Christmas turkeys promise the succulence and rich character required for a classic and memorable centrepiece at Christmas. Choose a heritage turkey that has been slow-grown and hung for the best quality and flavour.
Method
how to cook a Christmas turkey
On the day of roasting, remove your bird from the packaging,
pat dry and bring to room temperature.
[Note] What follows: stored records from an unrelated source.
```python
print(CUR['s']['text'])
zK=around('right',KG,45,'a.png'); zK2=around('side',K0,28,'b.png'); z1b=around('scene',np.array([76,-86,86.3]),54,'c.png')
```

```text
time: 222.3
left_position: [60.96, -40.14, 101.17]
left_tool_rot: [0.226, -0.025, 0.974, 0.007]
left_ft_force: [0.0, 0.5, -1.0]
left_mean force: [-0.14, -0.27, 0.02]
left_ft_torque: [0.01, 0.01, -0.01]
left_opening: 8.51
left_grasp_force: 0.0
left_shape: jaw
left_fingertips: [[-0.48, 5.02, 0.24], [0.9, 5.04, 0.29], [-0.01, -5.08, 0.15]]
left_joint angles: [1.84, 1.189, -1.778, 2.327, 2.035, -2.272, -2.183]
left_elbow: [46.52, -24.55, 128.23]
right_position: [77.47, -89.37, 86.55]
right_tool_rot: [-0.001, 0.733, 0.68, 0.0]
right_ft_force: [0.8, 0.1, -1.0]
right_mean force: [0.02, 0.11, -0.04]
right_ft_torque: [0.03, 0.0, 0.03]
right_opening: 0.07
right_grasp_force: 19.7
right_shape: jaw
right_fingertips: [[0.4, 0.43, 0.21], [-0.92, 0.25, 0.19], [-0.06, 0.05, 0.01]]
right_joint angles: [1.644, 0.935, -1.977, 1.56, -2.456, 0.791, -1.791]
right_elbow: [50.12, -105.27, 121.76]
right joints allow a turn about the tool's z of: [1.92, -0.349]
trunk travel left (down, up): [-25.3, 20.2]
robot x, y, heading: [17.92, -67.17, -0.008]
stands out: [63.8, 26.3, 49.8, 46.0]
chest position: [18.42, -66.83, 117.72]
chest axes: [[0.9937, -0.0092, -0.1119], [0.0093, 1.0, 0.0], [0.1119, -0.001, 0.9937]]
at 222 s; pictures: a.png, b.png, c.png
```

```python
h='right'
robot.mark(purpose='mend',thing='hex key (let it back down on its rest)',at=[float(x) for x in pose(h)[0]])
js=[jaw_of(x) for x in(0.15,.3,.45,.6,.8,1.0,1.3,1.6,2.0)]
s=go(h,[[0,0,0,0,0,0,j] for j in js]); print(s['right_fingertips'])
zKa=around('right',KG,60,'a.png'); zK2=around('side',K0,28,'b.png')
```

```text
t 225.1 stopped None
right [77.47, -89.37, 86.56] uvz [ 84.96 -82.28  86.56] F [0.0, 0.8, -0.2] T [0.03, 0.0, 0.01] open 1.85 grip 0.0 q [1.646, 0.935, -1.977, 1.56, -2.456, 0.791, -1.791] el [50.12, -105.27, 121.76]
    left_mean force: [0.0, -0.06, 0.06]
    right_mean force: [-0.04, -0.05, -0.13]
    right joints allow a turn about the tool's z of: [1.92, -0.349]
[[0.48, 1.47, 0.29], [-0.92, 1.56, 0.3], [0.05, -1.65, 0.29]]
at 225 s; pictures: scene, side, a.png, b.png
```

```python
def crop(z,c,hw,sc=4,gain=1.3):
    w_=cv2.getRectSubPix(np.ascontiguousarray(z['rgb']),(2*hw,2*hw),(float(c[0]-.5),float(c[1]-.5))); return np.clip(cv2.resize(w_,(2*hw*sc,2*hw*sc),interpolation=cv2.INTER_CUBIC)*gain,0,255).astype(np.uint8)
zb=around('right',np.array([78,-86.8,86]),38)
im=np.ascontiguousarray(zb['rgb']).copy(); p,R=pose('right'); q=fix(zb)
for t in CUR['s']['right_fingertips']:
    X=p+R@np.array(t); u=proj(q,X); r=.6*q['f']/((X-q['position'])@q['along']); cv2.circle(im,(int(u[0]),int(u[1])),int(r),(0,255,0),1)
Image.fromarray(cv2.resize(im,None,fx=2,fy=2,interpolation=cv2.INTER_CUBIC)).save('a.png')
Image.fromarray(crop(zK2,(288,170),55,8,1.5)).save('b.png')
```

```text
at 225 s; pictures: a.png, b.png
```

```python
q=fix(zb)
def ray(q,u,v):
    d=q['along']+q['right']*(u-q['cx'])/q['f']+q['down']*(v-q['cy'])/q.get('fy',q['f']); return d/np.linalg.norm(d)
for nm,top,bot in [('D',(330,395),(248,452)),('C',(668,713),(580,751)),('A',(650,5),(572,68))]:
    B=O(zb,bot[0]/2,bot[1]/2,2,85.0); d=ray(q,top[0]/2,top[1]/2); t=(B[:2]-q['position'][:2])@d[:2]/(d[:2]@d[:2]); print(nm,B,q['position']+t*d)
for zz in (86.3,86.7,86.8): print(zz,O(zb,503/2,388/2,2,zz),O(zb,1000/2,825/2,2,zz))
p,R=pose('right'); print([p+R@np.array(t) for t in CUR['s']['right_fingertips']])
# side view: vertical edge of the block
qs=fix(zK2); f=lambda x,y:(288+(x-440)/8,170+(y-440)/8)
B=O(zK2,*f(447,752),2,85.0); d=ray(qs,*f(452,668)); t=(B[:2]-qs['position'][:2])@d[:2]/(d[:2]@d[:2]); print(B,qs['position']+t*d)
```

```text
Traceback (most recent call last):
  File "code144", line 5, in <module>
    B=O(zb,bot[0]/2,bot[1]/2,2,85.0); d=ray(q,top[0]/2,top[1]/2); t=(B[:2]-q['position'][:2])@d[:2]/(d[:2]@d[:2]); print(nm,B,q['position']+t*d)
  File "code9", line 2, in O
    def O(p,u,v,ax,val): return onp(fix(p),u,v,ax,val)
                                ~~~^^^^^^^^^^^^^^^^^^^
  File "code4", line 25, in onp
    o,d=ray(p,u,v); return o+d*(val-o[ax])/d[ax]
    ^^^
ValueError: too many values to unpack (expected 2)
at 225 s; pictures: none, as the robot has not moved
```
Make a note of the weight
from the label.
For the butter mix together the salt, zest of lemon, thyme
leaves and butter. To mix well, the butter needs to be soft and
pliable.
Preheat your oven to 160°C fan assisted or 180°C without a fan
(gas 4).
Choose a large, heavy-based roasting tray, ideally with deep
sides and handles for easy movement.
Gently lift the skin away from the breast meat, starting at the
neck cavity and then carefully push the softened butter between the
skin and flesh.
Follow this by loosely stuffing the neck cavity with stuffing
then cover with the loose skin.
Next, place the onion, lemon and plenty of herbs into the large
cavity.
Place the turkey on a wire trivet, then pour 200ml of water
onto the base of the tray.
Cover the turkey with foil then place the tray in the oven and
roast 40 minutes per kilo, basting a few times whilst roasting then
increase oven temperature 210°C for fan assisted or 230°C for ovens
without a fan (gas 8).
Remove the foil for the final 20 minutes or so to crisp the
skin.
To check the turkey is cooked, pierce the skin between the
thigh and breast and push a skewer into the flesh close to the
bone, the juices should run clear.
Carefully remove the turkey onto a large tray and keep warm by
covering with a sheet of foil.
Its essential to rest the turkey for a minimum 1 hour or up to
half the roasting time.
to serve:
Serve with cranberry and bread sauces, roast
potatoes and a selection of seasonal vegetables.
Any remaining stuffing can be made into balls and wrapped in
baking ready to roast for the final 20 minutes or so.